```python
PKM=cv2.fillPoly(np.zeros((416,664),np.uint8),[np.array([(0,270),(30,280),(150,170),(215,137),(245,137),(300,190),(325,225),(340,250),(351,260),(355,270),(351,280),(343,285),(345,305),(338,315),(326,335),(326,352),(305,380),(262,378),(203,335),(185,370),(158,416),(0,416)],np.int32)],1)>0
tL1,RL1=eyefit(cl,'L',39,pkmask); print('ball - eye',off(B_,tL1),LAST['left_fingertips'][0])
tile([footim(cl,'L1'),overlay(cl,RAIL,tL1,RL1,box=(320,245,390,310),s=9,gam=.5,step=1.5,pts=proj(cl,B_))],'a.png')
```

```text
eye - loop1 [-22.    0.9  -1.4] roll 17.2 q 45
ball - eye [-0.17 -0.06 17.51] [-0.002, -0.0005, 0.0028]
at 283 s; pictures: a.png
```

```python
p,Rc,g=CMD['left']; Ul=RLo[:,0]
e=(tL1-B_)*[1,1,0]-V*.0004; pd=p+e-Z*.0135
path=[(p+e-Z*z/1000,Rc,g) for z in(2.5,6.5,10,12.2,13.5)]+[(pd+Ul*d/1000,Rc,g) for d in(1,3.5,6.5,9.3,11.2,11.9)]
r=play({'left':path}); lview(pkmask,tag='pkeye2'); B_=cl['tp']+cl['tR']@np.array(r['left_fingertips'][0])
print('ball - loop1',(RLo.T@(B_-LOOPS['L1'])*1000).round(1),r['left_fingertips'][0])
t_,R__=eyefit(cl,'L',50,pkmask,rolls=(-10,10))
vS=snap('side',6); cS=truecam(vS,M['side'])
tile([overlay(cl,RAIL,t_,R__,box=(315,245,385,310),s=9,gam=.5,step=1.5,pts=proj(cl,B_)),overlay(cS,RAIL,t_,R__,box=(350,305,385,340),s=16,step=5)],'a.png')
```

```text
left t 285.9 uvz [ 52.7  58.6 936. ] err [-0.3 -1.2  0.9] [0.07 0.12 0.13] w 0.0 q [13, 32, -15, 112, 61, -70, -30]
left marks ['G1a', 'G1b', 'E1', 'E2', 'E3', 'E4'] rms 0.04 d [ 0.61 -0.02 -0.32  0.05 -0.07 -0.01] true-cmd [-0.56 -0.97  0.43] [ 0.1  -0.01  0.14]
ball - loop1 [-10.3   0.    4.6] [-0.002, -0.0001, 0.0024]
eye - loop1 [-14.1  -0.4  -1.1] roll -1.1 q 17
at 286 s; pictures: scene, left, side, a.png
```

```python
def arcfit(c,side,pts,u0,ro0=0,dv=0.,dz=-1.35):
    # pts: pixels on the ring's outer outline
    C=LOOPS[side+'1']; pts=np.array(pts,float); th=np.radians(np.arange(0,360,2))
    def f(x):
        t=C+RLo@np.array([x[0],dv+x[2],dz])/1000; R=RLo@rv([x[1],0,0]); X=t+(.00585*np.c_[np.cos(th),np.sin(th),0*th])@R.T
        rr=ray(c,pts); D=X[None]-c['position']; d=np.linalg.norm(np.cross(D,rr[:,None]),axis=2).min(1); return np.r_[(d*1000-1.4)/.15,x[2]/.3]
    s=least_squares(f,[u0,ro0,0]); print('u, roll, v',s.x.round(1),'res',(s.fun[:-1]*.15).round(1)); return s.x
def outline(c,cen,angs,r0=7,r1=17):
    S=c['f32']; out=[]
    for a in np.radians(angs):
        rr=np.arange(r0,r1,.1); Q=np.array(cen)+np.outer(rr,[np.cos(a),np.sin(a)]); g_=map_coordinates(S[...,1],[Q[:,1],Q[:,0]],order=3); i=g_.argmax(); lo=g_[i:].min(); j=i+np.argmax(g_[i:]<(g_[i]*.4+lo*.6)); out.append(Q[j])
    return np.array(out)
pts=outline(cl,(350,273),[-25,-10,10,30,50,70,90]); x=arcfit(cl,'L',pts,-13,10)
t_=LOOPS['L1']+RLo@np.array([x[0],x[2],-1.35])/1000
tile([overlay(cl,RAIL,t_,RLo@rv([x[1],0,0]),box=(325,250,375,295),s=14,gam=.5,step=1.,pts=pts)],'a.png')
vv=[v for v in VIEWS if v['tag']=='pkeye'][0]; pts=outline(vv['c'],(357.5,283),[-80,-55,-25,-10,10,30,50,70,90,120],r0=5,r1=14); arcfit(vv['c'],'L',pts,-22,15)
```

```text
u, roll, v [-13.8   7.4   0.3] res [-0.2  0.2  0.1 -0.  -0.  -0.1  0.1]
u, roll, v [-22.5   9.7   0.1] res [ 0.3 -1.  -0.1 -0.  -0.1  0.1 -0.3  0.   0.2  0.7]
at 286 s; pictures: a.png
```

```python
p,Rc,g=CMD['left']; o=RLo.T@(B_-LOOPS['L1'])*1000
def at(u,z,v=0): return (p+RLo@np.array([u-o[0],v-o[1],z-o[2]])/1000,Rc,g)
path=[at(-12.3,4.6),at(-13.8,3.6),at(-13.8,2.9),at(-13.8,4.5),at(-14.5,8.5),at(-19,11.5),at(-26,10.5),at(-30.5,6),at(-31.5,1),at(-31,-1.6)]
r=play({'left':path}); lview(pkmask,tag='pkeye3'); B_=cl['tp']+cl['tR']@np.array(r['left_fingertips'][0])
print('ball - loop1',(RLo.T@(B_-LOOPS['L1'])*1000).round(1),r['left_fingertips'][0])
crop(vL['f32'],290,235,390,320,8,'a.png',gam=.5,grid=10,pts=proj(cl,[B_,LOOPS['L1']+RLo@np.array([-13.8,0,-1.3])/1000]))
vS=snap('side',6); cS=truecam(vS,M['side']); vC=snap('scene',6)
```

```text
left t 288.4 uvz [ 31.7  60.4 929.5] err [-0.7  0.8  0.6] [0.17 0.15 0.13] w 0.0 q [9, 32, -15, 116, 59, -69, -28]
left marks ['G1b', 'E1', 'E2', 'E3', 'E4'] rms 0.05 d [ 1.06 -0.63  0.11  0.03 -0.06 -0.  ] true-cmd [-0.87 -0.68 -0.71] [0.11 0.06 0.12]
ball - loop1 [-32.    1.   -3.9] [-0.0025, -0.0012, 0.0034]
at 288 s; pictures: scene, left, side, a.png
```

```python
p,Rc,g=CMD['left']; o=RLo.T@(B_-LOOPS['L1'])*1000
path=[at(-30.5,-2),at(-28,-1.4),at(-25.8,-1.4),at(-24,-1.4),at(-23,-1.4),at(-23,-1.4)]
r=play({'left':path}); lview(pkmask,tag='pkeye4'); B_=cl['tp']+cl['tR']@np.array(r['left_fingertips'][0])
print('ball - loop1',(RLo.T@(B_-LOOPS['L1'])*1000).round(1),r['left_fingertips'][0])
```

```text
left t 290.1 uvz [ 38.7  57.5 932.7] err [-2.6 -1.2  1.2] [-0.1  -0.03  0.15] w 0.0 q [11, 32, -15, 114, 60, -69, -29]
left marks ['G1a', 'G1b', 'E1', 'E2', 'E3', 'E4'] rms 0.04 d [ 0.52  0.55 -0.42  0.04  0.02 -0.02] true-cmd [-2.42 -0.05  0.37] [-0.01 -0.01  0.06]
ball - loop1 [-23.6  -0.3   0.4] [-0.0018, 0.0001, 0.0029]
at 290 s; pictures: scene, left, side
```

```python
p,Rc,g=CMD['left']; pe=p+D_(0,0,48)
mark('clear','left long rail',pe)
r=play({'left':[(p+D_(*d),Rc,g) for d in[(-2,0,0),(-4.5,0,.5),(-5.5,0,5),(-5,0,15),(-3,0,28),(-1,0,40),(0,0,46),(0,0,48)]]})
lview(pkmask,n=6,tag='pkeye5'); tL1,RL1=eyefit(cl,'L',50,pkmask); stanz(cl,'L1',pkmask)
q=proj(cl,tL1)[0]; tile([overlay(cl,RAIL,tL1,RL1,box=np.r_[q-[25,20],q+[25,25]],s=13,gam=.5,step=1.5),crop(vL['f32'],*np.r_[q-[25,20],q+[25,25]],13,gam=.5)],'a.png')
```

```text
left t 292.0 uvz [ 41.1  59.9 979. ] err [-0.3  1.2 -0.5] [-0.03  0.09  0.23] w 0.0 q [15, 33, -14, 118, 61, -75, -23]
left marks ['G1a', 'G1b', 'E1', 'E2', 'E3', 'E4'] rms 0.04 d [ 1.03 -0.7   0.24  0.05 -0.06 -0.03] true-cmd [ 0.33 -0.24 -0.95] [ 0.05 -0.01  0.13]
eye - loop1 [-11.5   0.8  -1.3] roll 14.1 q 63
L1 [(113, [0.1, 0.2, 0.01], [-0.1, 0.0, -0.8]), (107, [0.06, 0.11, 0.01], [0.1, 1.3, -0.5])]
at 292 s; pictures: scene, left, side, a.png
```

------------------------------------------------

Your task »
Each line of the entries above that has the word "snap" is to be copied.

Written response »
vS=snap('side',6); cS=truecam(vS,M['side'])
vS=snap('side',6); cS=truecam(vS,M['side']); vC=snap('scene',6)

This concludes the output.